Ambulance Service Operating In Six States Suddenly Shuts Down Without Explaining Why
In a situation that makes us think there are crop circles involved or some kind of M. Night Shyamalan “GOTCHA!” twist, a private ambulance service that transported more than 500,000 patients a year in six states has suddenly closed for business. There was no explanation given and no warning that those customers would be left without a ride.
The company, First Med EMS based in Wilmington, N.C., had clients at hospitals and other medical facilities in more than 70 areas in Kentucky, North Carolina, Ohio, South Carolina, Virginia and West Virginia, reports NBC News. So when it closed its doors and vehicles over the weekend with reportedly nary a warning to anyone, those cities had to scramble to find alternate transportation.
A lot of First Med’s business was the kind that doesn’t involve emergency situations. Instead of car accidents and the like, the company’s ambulances did things like shuttling dialysis patients to treatments and bringing nursing home patients to doctors’ appointments. So it’s to be hoped that officials in the affected cities can fill in the service gaps without too much trouble for those patients.
The company’s website is currently “down for maintenance” and unanswered calls to the corporate offices makes it seem as if no one’s home. But it did issue a brief statement to 13NewsNow, saying: “The company is no longer in business. At this time they are not giving any explanation for their sudden closure. No further comment.”
In the meantime it’s not just the public that’s shocked — company workers have been checking in on Facebook and Twitter reporting that they were told the company had declared bankruptcy. There are no documents to that effect on file in U.S. Bankruptcy Court or in North Carolina, however.

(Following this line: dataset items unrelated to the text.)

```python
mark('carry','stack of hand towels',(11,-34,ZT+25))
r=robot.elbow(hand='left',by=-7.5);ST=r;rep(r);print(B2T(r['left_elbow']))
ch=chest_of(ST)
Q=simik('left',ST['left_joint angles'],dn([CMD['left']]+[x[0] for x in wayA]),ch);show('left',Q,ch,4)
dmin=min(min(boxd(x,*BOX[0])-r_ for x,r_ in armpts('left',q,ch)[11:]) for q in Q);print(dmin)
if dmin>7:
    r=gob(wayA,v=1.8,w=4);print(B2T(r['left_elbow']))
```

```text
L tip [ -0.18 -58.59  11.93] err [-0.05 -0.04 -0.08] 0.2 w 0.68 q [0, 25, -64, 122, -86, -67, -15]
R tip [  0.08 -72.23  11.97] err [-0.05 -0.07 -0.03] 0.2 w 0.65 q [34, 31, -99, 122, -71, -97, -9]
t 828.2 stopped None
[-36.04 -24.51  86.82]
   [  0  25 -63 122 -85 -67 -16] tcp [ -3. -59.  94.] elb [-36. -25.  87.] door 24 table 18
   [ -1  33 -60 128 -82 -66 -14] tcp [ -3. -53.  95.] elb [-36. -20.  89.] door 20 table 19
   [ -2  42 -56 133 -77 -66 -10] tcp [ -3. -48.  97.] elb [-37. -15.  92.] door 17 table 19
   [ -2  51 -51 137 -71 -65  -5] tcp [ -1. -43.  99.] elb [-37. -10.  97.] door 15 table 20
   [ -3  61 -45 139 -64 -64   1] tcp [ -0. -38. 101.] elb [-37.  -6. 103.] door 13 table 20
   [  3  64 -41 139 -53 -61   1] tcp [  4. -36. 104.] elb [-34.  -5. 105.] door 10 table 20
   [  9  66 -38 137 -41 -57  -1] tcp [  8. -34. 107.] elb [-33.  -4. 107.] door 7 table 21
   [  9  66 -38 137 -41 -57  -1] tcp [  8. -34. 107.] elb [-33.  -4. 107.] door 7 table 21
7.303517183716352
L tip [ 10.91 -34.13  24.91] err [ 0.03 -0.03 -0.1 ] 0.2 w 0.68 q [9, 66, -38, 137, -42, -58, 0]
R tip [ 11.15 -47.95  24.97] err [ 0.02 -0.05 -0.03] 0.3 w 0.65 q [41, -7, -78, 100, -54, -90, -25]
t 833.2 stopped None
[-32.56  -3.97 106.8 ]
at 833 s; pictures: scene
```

“The unfortunate thing was lack of notice,” an ambulance service director for a medical center in Parkersburg, W.Va., said. “They closed up shop on Friday, and people were scrambling to get to their appointments all weekend, plus early this week.”

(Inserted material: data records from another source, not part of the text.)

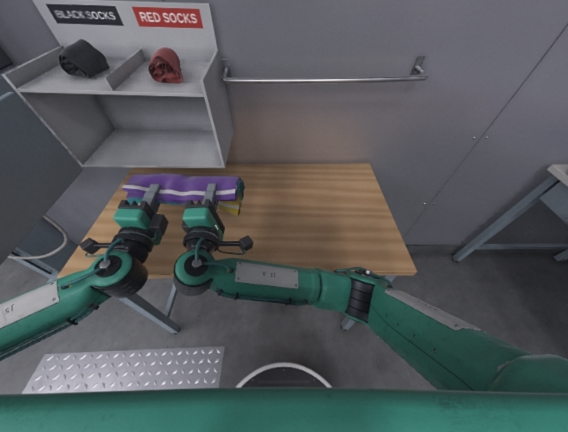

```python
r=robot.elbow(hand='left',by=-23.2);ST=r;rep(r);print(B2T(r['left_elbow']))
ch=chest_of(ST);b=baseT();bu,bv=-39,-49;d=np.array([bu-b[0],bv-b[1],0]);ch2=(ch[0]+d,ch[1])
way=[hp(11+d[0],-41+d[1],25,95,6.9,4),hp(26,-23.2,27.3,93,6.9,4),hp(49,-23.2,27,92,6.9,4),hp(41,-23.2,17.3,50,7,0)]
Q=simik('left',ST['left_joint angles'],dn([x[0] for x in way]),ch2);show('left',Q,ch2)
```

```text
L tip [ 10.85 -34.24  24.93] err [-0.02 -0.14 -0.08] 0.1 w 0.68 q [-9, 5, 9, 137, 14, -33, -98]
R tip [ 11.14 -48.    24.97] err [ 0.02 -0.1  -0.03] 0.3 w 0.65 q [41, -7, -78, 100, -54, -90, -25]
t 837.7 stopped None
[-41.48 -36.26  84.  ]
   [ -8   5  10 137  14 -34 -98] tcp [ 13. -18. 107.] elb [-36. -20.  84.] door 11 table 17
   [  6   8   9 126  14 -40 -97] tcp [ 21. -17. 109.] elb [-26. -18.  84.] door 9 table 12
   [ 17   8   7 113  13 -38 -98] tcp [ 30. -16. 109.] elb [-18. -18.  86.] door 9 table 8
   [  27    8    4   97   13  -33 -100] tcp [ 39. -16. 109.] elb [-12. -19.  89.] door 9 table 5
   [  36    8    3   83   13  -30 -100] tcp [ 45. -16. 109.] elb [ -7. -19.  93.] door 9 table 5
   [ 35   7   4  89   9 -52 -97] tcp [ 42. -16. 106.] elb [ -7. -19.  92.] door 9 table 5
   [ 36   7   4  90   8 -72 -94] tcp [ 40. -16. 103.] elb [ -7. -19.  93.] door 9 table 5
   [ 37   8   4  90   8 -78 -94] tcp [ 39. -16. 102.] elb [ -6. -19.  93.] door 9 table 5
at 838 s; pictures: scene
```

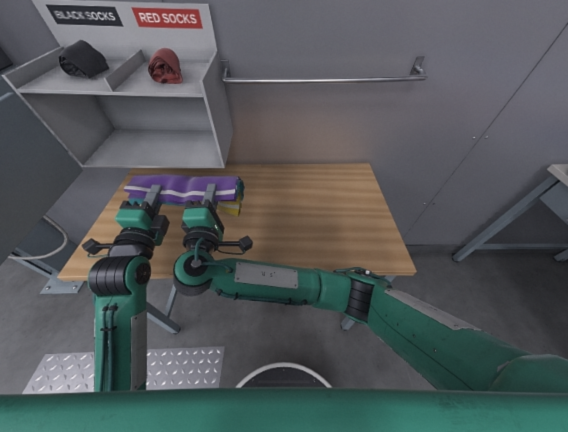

Those workers who did show up for work over the weekend either heard the news from colleagues or realized it when faced with locked doors.
First Med reportedly started calling many dispatchers in several cities on Friday and Saturday and told them to begin shutting things down and to not take any calls for emergency transports. Anyone in the middle of a shift was told to just go home.
“We didn’t know what to do,” an emergency medical technician in West Virginia said. “They told us to turn our truck in, to turn our equipment in. That was it,” he said. “It was done so shadily and so behind closed doors.”
Major ambulance service shuts down without notice in six states [NBC News]
First Med EMS shuts down leaving hundreds unemployed two weeks before Christmas [13NewsNow]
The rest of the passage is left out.